Bien évidemment, les ténors de la classe politique comorienne qui ont été interrogés sur la question ont exprimé leur satisfaction sur la position adoptée par le Président et les autres «Grands Élus» comme lui, mais ces gens-là rient jaune, car, pour eux, la date du 14 décembre 2014 vaut juste mieux qu’une date en 2015, comme les tricheurs de la République le suggéraient avec une insistance suspecte. Le contribuable comorien a donc dépensé des millions pour une réunion de fin de semaine qui a duré en tout et pour tout une heure et demie, au cours de laquelle le deuil avait réuni le Président de la République, les trois Vice-présidents, les Gouverneurs des îles, le Président de l’Assemblée et les Présidents des Conseils des îles. Si au moins certains responsables avaient saisi cette occasion pour s’habiller comme il se doit, au lieu de porter ces haillons qui font honte…

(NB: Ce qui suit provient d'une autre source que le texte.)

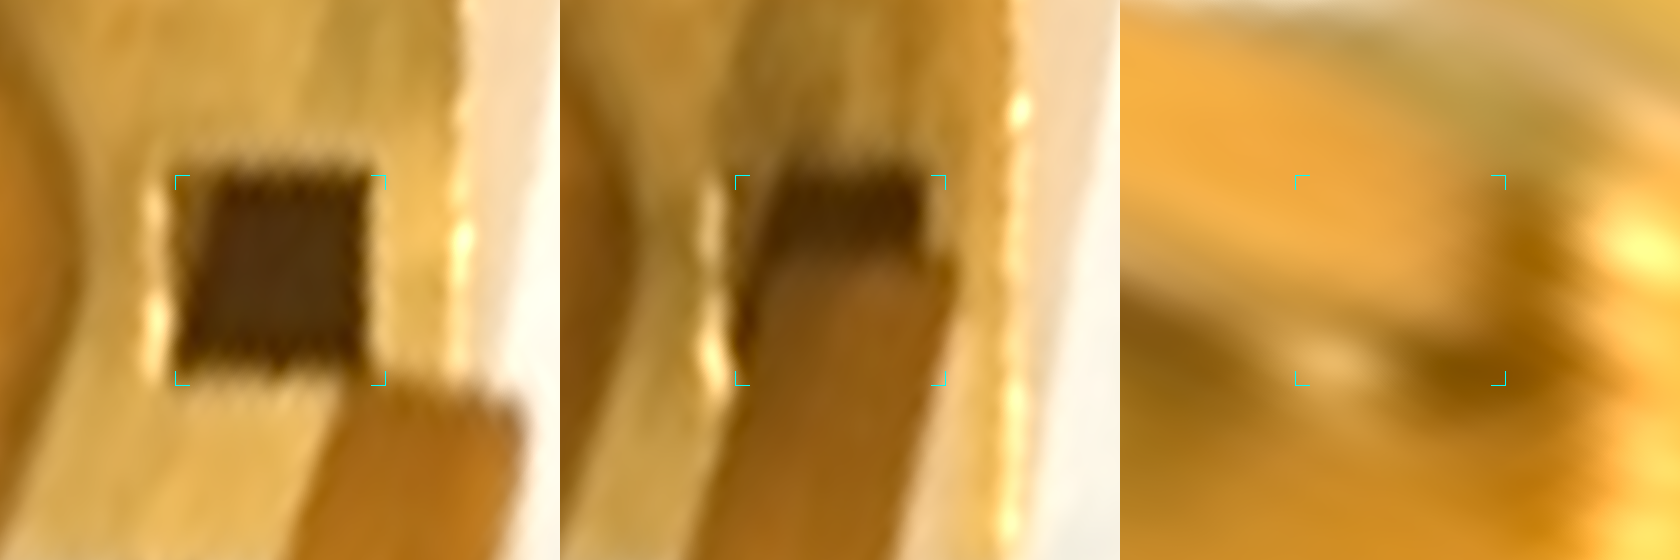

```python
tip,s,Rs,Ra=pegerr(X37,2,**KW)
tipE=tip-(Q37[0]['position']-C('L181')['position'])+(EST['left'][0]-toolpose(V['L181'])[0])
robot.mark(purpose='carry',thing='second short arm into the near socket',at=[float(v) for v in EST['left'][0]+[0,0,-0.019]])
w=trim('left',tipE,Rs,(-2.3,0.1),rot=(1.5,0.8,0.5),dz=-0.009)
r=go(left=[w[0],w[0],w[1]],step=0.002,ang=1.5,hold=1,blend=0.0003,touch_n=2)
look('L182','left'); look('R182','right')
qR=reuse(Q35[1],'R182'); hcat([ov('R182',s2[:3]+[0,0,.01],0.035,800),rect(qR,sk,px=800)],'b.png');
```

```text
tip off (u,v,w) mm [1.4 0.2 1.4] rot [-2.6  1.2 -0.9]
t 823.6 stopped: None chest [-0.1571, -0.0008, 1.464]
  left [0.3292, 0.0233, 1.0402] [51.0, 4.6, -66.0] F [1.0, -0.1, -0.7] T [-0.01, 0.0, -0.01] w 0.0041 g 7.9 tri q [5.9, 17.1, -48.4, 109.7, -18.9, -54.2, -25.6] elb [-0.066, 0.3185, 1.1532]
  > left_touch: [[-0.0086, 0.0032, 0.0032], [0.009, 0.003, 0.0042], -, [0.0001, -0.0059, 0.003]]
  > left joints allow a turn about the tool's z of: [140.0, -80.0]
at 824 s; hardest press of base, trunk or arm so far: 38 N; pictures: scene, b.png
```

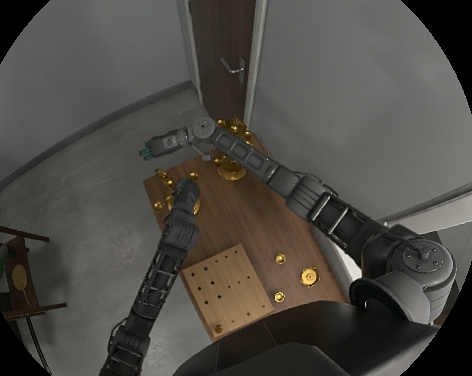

La presse aux ordres claironne déjà et annonce, sans nuances, que «le compromis trouvé vendredi à Beït-Salam converge avec la décision prise par la Cour constitutionnelle». Rien n’est plus faux que cette assertion tirée par les cheveux, car la Cour constitutionnelle parle d’avril 2014, et le conclave de la honte, de décembre 2014, soit un écart de 7 mois. 7 mois! Où est donc la «convergence» entre les deux dates, entre les deux décisions? Elle n’est nulle part. Les Comores se retrouvent, une fois de plus, dans la «jurisprudence Ahmed Sambi», celle de l’allongement des mandats électifs, suite à des accords crapuleux, mafieux et anticonstitutionnels. Ce cas de figure a été vécu en 2010, quand Ahmed Sambi avait refusé d’organiser le scrutin présidentiel pour qu’il quitte Beït-Salam le 26 mai 2010, organisant l’élection en octobre et décembre 2010, et quittant la Présidence de la République le 26 mai 2011, gagnant indument une année de règne, de manière tout à fait indue. Ce sont les dribbles politiques de ce type qui avaient valu à Ibrahim Babangida, Président du Nigeria de 1983 à 1995, le surnom explicite de «Maradona».

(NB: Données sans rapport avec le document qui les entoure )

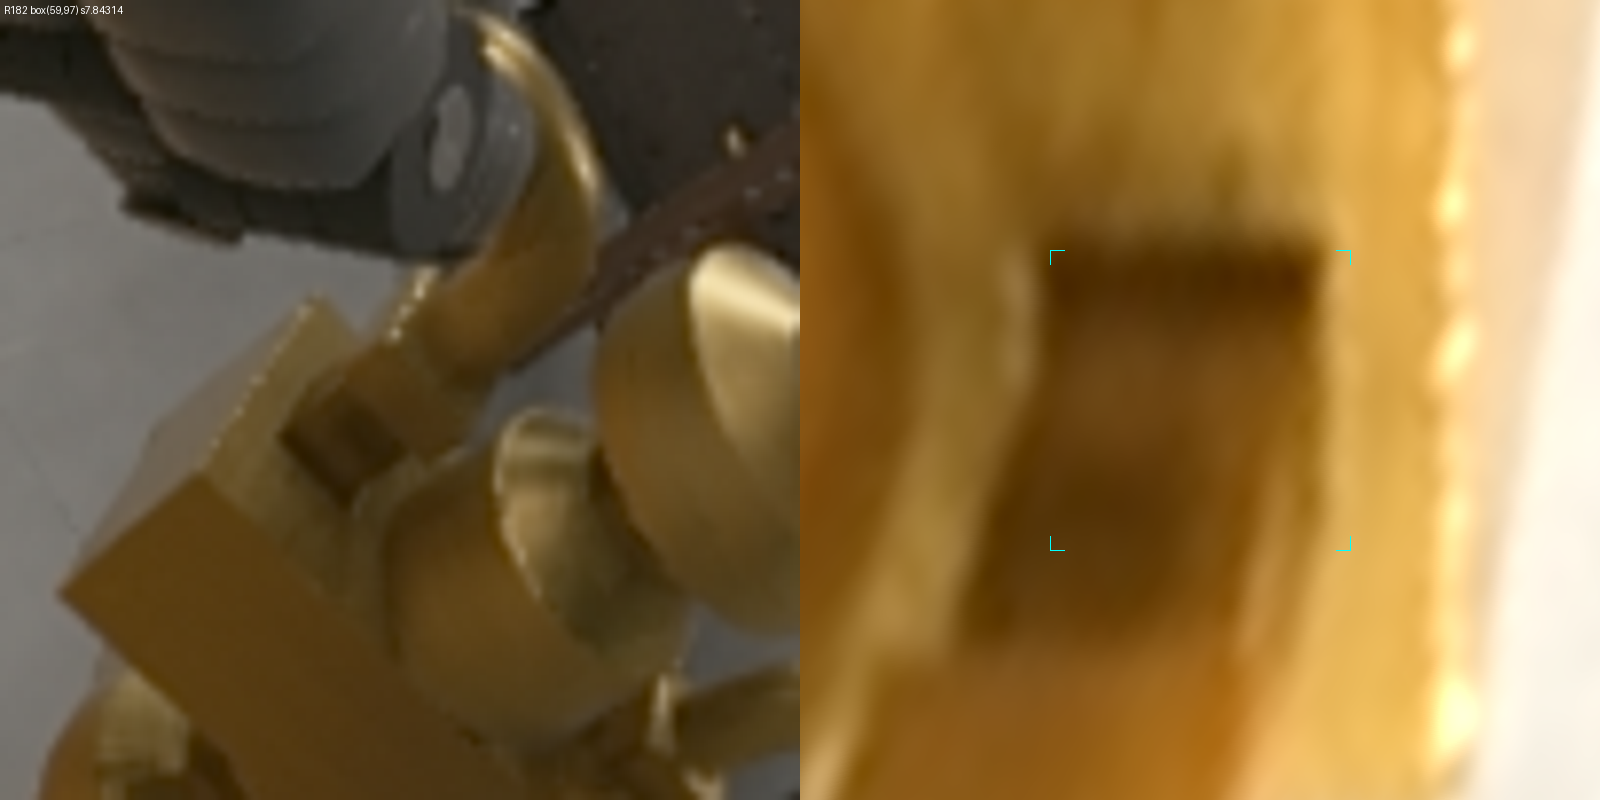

Donc, la décision prise le 8 novembre 2013 est anticonstitutionnelle, et logiquement, nulle et non avenue car elle se substitue à celle de la Cour constitutionnelle, juridiction suprême en matière constitutionnelle. Mais, les «génies» qui se sont arrogé le droit d’empoisonner la vie des Comoriens ne sont pas en mesure de le comprendre, leur culture juridique ne le permettant pas. Pour tout dire, le chef de l’État et ses hommes n’ont aucune compétence en matière d’interprétation de la Constitution, cette prérogative revenant exclusivement à la Cour constitutionnelle.
Par ARM
© www.lemohelien.com – Mercredi 13 novembre 2013.